THIRTY-FIVE

28.4K 716 1.7K
                                    

D R A C O

There are many responsibilities of love and the most important one is to keep another's hearts safe. And I failed at that. My girl is not safe and I don't know how to protect her. I didn't protect her and I hate myself for it. But I'm not going to sit around with my pity, I'm going to avenge her.

Blaise and I walk around the back of the castle with a murderous conscience. We have searched every creepy crevice of this damn castle and we haven't found Noah. And what is most strange—when we asked a few seventh-year's if if they had seen him, they told us he hadn't been in classes since the day he joined and had presumed he had left.

But he did not leave. He put my girl in the hospital wing. I'm not sure if I am capable of murder but I certainly feel the killer's high right now.

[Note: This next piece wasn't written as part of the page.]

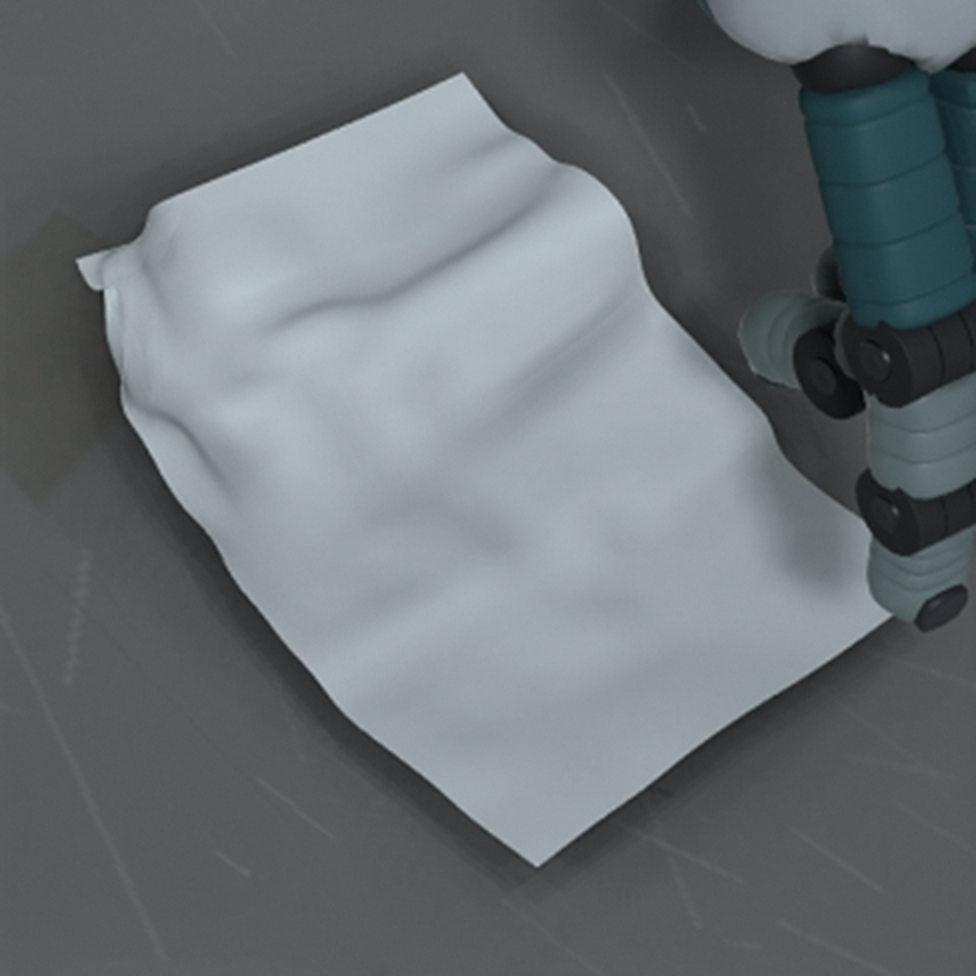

I could use the killing curse but one, I'd end up in Azkaban and two, I'd rather kill him slowly. Take my time with him, feel the warmth of his blood on my hands and watch his body squirm beneath my blows.

"What if he really has left?" Blaise asked when we reached another dead end, the sky darkening as night approaches us.

"He was here last night when he was firing at us," I snapped back and I didn't mean to let my fury leak out and attack Blaise.

"I know, I know," Blaise answered, looking around at the distant forest, "but it has been almost twenty hours since he attacked us. He could have fled in that time."

I knew he was right. I knew it but I couldn't give up. We've spent the day searching every inch if this school, over and over and we still haven't found him. But it's been a distraction, I realised. I should be by my girl's side for when she wakes but I know that when she does, she—

I'm afraid she will hate me for betraying her trust.

But as afraid as I am, I won't leave her to suffer alone. I hate myself too, Eliza, so let's hate me together.

E L I Z A

I laid in that uncomfortable bed all day today, with only the company of Madam Pomfrey bringing me meals and healing potions. I've been waiting for Draco to come or anyone but no one has visited me. I can't help but feel like I've fallen into that lonely hole I spent all those years in. I feel the dreadful weight of the loneliness I thought I got rid of.

It's been a long day. A long physically and mentally painful day. And I've been waiting for Draco to show but a part of me doesn't want him to. I am so angry with him for telling Dumbledore about Noah because now I am so afraid of what might happen to him, my friends and myself.

Noah made it extremely clear not to tell a soul and I did and then I trusted Draco enough to tell him and now I'm regretting that foolish decision.

I am left with that regret as my eyes fall into an uncomfortable slumber and the only one who would be keeping me company is Noah, in my nightmares.

~

I spent the following day the exact same. And now it's Monday and when I should've been in lessons I was in the hospital wing wondering why no one has come to visit me. I want, no I need to tell Draco what Dumbledore and the professors know about Noah. I need to warn him, but no doubt he won't keep his mouth shut and tell everyone.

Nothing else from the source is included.